He succeeded because he rejected the politics of failure
S Prasannarajan S Prasannarajan | 20 May, 2022
(Illustration: Saurabh Singh)
POLITICS HAS BECOME a study in doom, certainly for certain pundits who have not stopped measuring the depths of the liberal crack-up and the peaks of populism. The science of doom is built on the behavioural patterns of the people and the sorcery of the resentment-reaper, and it flourished in the wake of Brexit and Trump, two events that brought the grievance of nativism and the anger of being left-behind to the arena. For once, it was not war or revolution that played havoc with the popular mind and set the stage for the liberator. It was the global climate of disenchantment with the entitled elite and the traditional left and right that indulged them. It was the telluric current of hurt that shook democracy. The new theology of liberation was all about the guided journey inward, and the inevitability of the question that comes with it: Who are we? The question was amplified by leaders who brought the street and the drawing room together in the politics of rejoinder in which power is a struggle as well as a goal. What went wrong? The consensus was: Democracy did.

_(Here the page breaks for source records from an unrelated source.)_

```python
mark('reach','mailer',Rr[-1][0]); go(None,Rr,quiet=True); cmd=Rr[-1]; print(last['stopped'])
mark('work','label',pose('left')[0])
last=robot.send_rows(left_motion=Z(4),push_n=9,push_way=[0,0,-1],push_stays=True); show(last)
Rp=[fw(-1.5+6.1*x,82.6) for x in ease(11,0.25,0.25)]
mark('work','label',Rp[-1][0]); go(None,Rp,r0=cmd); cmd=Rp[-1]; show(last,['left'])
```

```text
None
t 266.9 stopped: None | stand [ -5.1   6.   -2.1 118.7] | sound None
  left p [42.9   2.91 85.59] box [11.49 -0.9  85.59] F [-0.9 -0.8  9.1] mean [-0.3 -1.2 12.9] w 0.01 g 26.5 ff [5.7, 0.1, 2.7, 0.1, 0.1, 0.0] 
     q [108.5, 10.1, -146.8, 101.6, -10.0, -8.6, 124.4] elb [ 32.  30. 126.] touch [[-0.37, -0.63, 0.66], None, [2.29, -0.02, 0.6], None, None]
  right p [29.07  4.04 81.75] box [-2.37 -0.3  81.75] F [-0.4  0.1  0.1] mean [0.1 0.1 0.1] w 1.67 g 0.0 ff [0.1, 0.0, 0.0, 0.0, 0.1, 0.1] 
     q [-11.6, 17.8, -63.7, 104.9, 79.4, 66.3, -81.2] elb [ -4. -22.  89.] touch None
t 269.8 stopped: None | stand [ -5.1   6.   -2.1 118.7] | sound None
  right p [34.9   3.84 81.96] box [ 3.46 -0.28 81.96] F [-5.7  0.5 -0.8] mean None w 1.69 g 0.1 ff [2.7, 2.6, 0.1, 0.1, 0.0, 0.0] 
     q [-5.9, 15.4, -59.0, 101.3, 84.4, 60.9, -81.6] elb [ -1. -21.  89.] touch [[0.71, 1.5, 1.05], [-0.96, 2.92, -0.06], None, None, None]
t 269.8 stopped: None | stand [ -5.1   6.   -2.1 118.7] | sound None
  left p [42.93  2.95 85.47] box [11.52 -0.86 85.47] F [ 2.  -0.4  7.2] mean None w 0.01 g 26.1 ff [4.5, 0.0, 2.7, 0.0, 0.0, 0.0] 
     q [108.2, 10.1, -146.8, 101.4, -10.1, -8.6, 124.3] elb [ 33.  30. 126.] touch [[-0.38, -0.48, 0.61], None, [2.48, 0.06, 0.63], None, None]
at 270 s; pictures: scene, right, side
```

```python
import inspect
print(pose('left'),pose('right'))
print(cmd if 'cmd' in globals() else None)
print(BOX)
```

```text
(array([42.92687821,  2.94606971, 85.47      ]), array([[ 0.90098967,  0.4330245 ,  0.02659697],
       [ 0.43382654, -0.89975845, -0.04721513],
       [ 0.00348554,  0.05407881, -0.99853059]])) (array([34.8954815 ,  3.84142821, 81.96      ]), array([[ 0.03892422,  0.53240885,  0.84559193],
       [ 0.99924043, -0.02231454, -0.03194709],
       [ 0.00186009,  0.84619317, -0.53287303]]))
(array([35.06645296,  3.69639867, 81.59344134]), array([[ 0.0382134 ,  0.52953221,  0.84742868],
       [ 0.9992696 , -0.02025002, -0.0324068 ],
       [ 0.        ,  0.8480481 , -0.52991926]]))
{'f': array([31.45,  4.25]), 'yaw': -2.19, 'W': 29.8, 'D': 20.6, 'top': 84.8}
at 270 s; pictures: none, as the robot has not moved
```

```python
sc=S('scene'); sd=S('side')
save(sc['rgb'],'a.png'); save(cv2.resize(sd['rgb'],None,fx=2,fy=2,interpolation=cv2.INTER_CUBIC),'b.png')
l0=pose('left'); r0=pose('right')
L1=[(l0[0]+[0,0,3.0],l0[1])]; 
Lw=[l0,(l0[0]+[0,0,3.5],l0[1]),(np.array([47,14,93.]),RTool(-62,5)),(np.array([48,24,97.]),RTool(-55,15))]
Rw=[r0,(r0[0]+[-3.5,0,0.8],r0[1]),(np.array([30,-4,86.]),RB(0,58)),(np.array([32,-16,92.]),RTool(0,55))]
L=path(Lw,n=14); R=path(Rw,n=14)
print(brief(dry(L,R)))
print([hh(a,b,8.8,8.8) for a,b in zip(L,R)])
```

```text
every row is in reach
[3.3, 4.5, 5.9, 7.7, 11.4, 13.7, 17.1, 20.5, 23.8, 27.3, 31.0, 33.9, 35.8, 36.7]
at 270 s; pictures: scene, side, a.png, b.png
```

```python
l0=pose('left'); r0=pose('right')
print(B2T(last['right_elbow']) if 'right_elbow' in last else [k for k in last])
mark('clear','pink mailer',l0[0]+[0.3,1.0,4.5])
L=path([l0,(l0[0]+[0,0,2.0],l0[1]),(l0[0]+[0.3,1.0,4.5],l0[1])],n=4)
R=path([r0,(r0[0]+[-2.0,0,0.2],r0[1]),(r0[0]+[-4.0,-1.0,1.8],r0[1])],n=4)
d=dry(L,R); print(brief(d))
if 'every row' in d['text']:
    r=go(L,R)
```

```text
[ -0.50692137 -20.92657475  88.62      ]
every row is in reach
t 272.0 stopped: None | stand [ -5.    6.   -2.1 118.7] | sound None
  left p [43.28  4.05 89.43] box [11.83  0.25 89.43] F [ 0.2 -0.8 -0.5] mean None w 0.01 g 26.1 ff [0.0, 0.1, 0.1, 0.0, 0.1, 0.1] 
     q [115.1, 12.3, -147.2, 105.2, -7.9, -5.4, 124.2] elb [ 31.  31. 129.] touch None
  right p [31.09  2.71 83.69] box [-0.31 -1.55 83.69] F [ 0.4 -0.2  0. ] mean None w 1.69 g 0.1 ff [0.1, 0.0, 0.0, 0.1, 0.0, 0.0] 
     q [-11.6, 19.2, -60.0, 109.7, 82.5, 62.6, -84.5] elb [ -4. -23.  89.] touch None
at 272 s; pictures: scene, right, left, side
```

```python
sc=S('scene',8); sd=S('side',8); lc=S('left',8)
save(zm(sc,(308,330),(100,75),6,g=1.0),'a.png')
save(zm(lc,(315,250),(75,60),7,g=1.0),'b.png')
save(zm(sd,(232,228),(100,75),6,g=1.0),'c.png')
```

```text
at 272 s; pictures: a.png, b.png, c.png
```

If so, it was a man-made crisis. Blame it on politicians who took the mandate for granted, and put their faith in the rhetorical uses of the old left and right. They had taken permanent residency in the safety zones of worn-out isms; ideology for them was ideas-proof. Their retirement from reality was only matched by their sense of entitlement. The placidity of the status quo that the traditional duopoly of politics provided was a deception, and its unravelling was inevitable. For the angry and the abandoned, politics-as-usual had become an enterprise without a moral or emotional content. Politics had ceased to be a personal testament. That was when the subversive came along, promising to make the abandoned the custodian of a future in which the personal would reign supreme. God and country, the familiar and the family, and all that made them feel at home would come back to define the new politics. Suddenly, democracy had become the best of the uncertain systems. Or the worst? Definitions would depend on the nature of the rulers born in the churn.
The churn in India had begun long before populism became an all-inclusive term for politics as unusual. The grievance that swelled in India had a religious adjective. The Hindu sense of hurt through which LK Advani once rode a chariot was the first instance of counter-secular sentiment in Indian politics. When the political Hindu refused to be defensive about his religion, which he believed had given his country its civilisational identity, the Establishment of the day caricatured his resentment as majoritarian recourse to mythology. The first BJP government brought out the redundancy of an establishment that misread the change that was sweeping across India as bad behaviour of the mobilised Hindu. In retrospect, the government that was born out of the churn was smaller than the mandate. It was as if the impatience of India was rewarded by a government that didn’t realise the romance of the moment—or its own historical worth. It was a government that filled the space that was lying vacant for so long. But it made an extraordinary moment look ordinary. It wasn’t forgiven.
It took another ten years for the Indian Right to realise its potential, to discover its redeemer. After a prolonged period of stagnation and defeatism, the movement found its argument—and a man who could take it so effortlessly to the mass mind. All these years he was elsewhere, feted as a super performer in a country that institutionalised the Hindu rate of growth. Still, you could not have missed the exceptionalism of Chief Minister Narendra Modi of Gujarat. His flamboyance did not camouflage his conviction; his rhetorical flourish on the stump did not cloud his message; his local context did not minimise his national text. The lucidity of his political style did not conceal his purpose either. He fought three Assembly elections and won India’s heart, making him the natural contender for 2014, despite his party’s initial ambivalence about him. He made himself indispensable—and India’s candidate. His campaign for India began from the embers of adversity, circa 2002, and it peaked in an India let down by the Right that failed to respect its own origin story. Modi succeeded because he had always rejected the politics of failure. He had a story to tell, an argument to make.
He is the one still telling the story of India, and making an argument for India. On the eighth anniversary of his prime ministership, he retains the novelty of being Modi by adding more compelling narrative twists to the story. You can either engage with the story or challenge its moral conclusions; to dismiss it is to take refuge in the comforting certainties you had lived with all along. To deny the new political idiom of national morality is to believe in the permanence of national attitude, which in India for so long was conditioned by a state wiser than the citizen. In Modi’s story, the political has a pronounced cultural accent, and when it’s retold by others, especially by the Hindu rearmed, it becomes threatening, and at times even vulgar. An India freed from a pedagogical state and given back to its natural cultural instincts is an engrossing story in the evolutionary history of nations. Has the story become more interesting than its teller?
No is the answer. The so-called change-meisters elsewhere had fallen for the bad aesthetics of governance and their totalitarian temptations. Those who are still there owe their durability to sham democracies. There are any number of political analysts who place Modi too in the convenient gallery of populists, and paint India with apocalyptic brush strokes. India is not a lost democracy; India is a democracy fast shedding its inhibitions and swaying to the art of one of politics’ most credible storytellers. Modi is still the argument that animates India’s politics of renewal.